How Apple’s New ‘Find My’ Tracks Your iPhone Even When It’s Offline
As rumors suggested, Apple merged its ‘Find My Friends’ and ‘Find My iPhone’ app into a new app called ‘Find My.’ Today, Apple has detailed to Wired how the app works and how it tracks devices by deploying a genius cryptography even when they are offline. The new ‘Find My’ app uses Bluetooth signals from nearby Apple devices to track your device without any cellular connectivity.
When Craig Federighi described the app and its functioning at WWDC 2019, he said that the app uses an “end-to-end encrypted and anonymous” mechanism that ensures that only you can track your device and not even Apple can identify its location.
It is a noteworthy fact that iOS 13’s FindMy offline mode requires you to have two Apple devices. The second device will hold the key that will decrypt the key to track the location of your lost device.
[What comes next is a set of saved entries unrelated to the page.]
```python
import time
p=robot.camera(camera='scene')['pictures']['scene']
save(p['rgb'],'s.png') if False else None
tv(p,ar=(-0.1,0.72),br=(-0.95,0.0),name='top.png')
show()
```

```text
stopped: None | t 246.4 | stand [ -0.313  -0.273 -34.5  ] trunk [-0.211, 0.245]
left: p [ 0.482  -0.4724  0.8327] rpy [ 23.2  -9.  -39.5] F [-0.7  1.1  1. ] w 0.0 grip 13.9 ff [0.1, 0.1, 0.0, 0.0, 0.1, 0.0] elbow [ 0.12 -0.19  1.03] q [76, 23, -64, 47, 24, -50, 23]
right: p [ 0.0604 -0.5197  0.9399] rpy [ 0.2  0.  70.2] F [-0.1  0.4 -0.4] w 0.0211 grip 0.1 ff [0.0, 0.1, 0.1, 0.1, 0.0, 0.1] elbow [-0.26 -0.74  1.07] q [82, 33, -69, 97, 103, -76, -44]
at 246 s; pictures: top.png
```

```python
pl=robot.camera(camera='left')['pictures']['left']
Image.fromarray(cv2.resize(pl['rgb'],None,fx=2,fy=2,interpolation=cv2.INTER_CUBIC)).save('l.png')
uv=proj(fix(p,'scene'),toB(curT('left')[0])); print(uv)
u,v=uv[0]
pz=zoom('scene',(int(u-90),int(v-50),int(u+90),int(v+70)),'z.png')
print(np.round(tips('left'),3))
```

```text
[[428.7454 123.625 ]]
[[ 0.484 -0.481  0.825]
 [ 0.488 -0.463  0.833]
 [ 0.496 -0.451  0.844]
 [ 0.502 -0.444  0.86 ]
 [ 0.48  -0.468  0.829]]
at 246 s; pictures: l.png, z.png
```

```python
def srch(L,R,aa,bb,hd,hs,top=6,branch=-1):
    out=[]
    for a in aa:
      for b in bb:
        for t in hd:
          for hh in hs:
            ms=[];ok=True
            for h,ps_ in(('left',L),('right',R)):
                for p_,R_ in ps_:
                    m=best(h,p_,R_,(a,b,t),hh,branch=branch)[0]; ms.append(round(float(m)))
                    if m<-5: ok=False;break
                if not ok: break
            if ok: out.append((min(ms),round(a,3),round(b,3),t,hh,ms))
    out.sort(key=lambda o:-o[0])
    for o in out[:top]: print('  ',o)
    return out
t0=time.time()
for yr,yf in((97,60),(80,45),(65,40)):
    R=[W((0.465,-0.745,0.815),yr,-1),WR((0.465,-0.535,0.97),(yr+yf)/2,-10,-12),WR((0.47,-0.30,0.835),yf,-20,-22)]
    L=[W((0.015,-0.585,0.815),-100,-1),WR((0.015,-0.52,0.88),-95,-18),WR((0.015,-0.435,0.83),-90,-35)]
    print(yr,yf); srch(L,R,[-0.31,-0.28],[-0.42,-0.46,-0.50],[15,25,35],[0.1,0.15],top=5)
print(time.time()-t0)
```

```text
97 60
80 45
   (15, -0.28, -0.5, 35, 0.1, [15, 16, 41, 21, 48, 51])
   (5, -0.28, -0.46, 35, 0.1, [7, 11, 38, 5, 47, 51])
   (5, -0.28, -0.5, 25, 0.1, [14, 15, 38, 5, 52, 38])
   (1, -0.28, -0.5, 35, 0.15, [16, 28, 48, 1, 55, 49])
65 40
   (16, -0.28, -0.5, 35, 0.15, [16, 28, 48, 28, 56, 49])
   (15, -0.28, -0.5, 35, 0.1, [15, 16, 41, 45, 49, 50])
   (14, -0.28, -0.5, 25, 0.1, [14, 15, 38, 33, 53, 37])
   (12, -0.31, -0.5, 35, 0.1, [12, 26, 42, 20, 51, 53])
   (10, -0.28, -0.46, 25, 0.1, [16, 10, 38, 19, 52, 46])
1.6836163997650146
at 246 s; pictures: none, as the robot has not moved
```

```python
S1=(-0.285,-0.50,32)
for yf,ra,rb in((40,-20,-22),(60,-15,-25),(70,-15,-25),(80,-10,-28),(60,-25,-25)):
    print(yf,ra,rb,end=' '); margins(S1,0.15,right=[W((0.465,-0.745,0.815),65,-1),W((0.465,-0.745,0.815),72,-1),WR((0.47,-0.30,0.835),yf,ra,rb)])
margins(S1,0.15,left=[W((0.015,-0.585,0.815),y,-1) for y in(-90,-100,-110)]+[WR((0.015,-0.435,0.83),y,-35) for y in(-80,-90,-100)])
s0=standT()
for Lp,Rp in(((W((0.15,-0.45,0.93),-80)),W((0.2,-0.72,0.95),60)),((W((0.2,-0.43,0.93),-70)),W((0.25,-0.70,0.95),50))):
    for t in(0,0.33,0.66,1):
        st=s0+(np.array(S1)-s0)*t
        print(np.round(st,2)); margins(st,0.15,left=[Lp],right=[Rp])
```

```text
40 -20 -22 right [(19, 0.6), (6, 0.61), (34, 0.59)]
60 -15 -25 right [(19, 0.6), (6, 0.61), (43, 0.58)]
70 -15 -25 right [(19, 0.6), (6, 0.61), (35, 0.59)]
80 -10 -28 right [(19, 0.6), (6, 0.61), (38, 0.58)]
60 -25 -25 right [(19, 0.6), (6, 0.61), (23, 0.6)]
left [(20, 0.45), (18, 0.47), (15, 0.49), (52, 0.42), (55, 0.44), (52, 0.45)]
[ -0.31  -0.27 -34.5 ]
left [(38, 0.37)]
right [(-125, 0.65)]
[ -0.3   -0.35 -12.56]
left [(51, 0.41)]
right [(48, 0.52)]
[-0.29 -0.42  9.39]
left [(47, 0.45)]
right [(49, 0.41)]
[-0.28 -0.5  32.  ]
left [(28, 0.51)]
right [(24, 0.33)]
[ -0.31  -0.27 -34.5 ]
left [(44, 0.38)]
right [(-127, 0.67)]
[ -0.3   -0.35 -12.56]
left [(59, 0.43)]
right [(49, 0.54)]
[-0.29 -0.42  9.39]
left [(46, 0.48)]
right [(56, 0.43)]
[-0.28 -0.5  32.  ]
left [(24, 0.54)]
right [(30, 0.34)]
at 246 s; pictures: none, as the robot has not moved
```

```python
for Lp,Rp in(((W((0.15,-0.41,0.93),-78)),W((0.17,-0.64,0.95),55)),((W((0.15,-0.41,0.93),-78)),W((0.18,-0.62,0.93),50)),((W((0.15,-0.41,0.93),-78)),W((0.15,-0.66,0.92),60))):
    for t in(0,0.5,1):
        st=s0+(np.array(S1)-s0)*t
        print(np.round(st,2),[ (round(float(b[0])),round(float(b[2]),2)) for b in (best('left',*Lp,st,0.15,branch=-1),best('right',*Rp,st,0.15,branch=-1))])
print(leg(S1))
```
How does Offline tracking work?
Apple has further explained how the app deploys a complex cryptographic technique that involves a constant Bluetooth signal emitted by both the devices. These signals contain a constantly changing key that are picked up by nearby Apple devices for encrypting and uploading your geolocation on Apple servers.
However, the location data can only be decrypted by your second device as only it has the keys to decrypt it.
Since the public key is frequently “rotating,” it is virtually impossible for anyone to intercept the Bluetooth signals and track your location.
For example, if someone steals your iPhone and puts it on Airplane mode. The iOS device will continuously emit a rotating public key via Bluetooth. Any nearby iOS or macOS device will pick up this signal and will encrypt its location data using the public key emitted in the Bluetooth signals. The public key doesn’t contain any personal identifier that could be used to track the owner of the device.
The nearby iPhone or macOS device will upload the encrypted location and a hash of the lost iPhone’s public key. Since only your second device has the private key to decrypt the location, nobody else can track it — not even Apple.
However, the second device’s has of the public key won’t be the same as your iPhone’s public key as it is continuously rotating. Apple hasn’t explained how it will work but it is possible that all the previous public keys could be published and then Apple could apply an algorithm to pull the previous location of the lost device.
It is a complex mechanism but if Apple manages to pull it off successfully, it could be a great method to track the location of offline devices while ensuring that users’ privacy is not compromised.